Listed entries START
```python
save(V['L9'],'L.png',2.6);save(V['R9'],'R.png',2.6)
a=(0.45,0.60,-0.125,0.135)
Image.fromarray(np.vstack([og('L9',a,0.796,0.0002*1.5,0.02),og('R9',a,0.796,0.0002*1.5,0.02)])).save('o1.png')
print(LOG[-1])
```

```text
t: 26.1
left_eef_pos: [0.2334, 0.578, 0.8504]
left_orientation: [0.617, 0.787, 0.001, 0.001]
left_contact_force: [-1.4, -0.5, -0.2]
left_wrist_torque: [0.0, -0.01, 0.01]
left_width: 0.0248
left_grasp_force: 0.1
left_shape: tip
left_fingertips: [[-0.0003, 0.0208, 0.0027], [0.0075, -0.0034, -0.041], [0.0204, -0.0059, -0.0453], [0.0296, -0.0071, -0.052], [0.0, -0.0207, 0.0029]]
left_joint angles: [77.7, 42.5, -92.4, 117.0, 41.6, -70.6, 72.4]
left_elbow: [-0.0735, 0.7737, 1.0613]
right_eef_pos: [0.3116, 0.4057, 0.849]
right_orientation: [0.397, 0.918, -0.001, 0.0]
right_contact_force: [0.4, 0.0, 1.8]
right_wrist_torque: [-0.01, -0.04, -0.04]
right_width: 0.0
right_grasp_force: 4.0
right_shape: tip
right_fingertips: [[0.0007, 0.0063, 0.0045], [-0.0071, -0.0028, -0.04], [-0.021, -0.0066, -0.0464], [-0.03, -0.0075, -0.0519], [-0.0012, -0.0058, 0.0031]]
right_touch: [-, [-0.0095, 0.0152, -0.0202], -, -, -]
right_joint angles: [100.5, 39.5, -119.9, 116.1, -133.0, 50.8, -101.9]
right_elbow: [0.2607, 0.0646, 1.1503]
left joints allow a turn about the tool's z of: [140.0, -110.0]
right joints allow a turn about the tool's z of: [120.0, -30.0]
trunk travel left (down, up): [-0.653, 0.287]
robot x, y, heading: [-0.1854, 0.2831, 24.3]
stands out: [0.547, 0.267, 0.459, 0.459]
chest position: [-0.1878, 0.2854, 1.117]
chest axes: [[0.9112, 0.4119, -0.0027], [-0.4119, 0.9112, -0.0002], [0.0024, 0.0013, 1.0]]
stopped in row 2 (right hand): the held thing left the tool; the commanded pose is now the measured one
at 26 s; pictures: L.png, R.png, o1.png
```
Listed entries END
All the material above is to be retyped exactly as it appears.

```python
save(V['L9'],'L.png',2.6);save(V['R9'],'R.png',2.6)
a=(0.45,0.60,-0.125,0.135)
Image.fromarray(np.vstack([og('L9',a,0.796,0.0002*1.5,0.02),og('R9',a,0.796,0.0002*1.5,0.02)])).save('o1.png')
print(LOG[-1])
```

```text
t: 26.1
left_eef_pos: [0.2334, 0.578, 0.8504]
left_orientation: [0.617, 0.787, 0.001, 0.001]
left_contact_force: [-1.4, -0.5, -0.2]
left_wrist_torque: [0.0, -0.01, 0.01]
left_width: 0.0248
left_grasp_force: 0.1
left_shape: tip
left_fingertips: [[-0.0003, 0.0208, 0.0027], [0.0075, -0.0034, -0.041], [0.0204, -0.0059, -0.0453], [0.0296, -0.0071, -0.052], [0.0, -0.0207, 0.0029]]
left_joint angles: [77.7, 42.5, -92.4, 117.0, 41.6, -70.6, 72.4]
left_elbow: [-0.0735, 0.7737, 1.0613]
right_eef_pos: [0.3116, 0.4057, 0.849]
right_orientation: [0.397, 0.918, -0.001, 0.0]
right_contact_force: [0.4, 0.0, 1.8]
right_wrist_torque: [-0.01, -0.04, -0.04]
right_width: 0.0
right_grasp_force: 4.0
right_shape: tip
right_fingertips: [[0.0007, 0.0063, 0.0045], [-0.0071, -0.0028, -0.04], [-0.021, -0.0066, -0.0464], [-0.03, -0.0075, -0.0519], [-0.0012, -0.0058, 0.0031]]
right_touch: [-, [-0.0095, 0.0152, -0.0202], -, -, -]
right_joint angles: [100.5, 39.5, -119.9, 116.1, -133.0, 50.8, -101.9]
right_elbow: [0.2607, 0.0646, 1.1503]
left joints allow a turn about the tool's z of: [140.0, -110.0]
right joints allow a turn about the tool's z of: [120.0, -30.0]
trunk travel left (down, up): [-0.653, 0.287]
robot x, y, heading: [-0.1854, 0.2831, 24.3]
stands out: [0.547, 0.267, 0.459, 0.459]
chest position: [-0.1878, 0.2854, 1.117]
chest axes: [[0.9112, 0.4119, -0.0027], [-0.4119, 0.9112, -0.0002], [0.0024, 0.0013, 1.0]]
stopped in row 2 (right hand): the held thing left the tool; the commanded pose is now the measured one
at 26 s; pictures: L.png, R.png, o1.png
```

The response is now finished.